In Mouse Model, a TLR-9 Deficiency May Trigger Severe Lupus

Toll-like receptor complex.
LAGUNA DESIGN / Science Source

Toll-like receptors play an important role in host defense. TLR-7 recognizes viral ssRNA, but also plays a role in the development of systemic lupus erythematosus (SLE). Genetic ablation of a similar receptor, TLR-9, results in opposite effects, with severe disease and kidney involvement. The mechanism of how this works remains unknown.

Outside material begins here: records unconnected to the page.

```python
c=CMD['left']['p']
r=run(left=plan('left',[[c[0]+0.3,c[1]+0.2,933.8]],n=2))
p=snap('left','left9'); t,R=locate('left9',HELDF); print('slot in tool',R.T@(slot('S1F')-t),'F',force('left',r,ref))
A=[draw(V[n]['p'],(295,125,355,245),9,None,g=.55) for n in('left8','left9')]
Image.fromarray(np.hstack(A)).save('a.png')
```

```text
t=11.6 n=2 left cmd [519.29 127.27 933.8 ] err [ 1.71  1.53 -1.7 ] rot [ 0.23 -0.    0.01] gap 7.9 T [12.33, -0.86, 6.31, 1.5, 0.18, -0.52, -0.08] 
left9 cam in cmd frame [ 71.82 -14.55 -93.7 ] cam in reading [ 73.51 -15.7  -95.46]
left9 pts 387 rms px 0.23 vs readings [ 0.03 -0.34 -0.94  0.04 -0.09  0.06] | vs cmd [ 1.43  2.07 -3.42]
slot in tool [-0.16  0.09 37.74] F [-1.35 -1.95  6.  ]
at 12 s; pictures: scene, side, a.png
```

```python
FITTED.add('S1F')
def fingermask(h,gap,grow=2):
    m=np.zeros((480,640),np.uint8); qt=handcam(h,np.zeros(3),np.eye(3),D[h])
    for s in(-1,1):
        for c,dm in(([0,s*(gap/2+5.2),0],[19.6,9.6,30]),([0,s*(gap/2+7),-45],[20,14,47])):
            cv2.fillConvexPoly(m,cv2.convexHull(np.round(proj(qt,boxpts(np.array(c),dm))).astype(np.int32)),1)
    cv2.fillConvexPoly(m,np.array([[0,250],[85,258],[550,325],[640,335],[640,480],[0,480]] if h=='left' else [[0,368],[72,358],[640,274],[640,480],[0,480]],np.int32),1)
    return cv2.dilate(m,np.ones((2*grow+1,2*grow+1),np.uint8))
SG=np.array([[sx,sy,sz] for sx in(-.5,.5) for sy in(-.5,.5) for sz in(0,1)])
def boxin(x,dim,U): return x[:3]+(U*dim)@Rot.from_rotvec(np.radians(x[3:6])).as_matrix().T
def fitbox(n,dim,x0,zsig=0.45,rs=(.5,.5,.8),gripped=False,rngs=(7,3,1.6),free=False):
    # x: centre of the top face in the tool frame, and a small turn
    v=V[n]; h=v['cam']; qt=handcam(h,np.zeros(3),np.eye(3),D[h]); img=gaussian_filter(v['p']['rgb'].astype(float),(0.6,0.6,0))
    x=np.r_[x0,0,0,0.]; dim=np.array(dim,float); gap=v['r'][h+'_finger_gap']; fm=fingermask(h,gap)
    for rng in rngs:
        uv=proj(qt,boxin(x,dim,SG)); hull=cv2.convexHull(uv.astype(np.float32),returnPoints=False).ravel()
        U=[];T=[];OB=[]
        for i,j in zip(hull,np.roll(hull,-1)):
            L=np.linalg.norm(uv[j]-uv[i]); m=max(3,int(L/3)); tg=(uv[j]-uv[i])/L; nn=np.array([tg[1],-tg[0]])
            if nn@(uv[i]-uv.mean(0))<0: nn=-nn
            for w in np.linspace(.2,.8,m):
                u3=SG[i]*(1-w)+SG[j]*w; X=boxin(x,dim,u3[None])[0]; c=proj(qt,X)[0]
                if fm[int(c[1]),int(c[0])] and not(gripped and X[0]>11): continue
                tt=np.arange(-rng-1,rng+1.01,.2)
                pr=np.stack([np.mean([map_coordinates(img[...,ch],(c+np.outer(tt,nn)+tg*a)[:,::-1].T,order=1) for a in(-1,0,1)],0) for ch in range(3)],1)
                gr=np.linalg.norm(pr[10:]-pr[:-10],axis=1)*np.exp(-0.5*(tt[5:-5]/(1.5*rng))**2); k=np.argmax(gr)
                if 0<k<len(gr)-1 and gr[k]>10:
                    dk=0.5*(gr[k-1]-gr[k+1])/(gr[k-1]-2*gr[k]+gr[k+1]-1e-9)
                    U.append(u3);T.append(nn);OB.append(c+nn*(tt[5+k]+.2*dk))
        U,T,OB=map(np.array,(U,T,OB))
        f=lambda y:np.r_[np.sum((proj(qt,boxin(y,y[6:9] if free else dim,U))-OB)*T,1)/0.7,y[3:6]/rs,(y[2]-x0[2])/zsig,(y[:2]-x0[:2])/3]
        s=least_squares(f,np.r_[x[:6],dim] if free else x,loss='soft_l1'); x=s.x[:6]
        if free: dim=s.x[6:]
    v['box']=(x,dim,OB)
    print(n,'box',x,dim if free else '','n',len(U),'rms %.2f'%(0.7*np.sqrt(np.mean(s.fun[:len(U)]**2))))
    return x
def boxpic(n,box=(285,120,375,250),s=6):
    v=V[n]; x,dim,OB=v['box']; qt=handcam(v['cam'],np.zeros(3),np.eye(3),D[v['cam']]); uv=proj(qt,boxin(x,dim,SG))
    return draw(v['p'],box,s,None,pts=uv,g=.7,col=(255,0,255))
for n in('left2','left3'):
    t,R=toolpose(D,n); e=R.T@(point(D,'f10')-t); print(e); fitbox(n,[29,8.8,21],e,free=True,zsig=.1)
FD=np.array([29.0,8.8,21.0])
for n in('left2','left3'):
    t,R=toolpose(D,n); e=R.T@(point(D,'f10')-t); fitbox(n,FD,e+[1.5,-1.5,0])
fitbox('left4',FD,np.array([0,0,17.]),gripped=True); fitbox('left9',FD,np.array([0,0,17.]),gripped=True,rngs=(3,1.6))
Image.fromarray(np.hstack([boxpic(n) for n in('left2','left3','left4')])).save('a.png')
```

Anna-Marie Fairhurst, PhD, from the Singapore Immunology Network, and others examined how TLR-9 may suppress the development of severe SLE in a mouse model. The research was published in the October 2018 issue of Arthritis & Rheumatology.¹

“It is important to understand … the role of the innate immune system in development of autoimmune diseases to devise new therapies for treating patients,” says Dr. Fairhurst. “Many innovative drugs have come from fundamental research, particularly in immunology.”

TLR-9 Deficient Mice

Dr. Fairhurst and colleagues crossed Sle1 lupus-prone mice with TLR-9-deficient mice, resulting in Sle1TLR-9^-/- mice. Autoimmune disease manifestations, including kidney disease (or glomerulonephritis [GN]); autoantibody and total Ig profiles; and immune cell activation, were assessed at 4.5–6.5 months. Functional B cell studies, including Ig profiling and measuring TLR-7 expression, were completed pre-disease, at 8–10 weeks.

“Sle1TLR-9^-/- mice were compared with the Sle1 mild autoimmune-prone strain,” says Dr. Fairhurst. “These mice develop antibodies, but not kidney disease.”

Sle1TLR-9^-/- mice developed severe disease similar to that seen in TLR-9 deficient MRL and Nba2 models. They presented with splenomegaly due to an expansion of all major leukocyte subsets. Increases in CD138+B220- plasma cell numbers and decreases in the frequency of marginal zone B cells were observed. These are characteristics of lupus models over­expressing TLR-7. CD4+ and CD8+ T cells had a more activated pheno­type in Sle1TLR-9^-/- mice.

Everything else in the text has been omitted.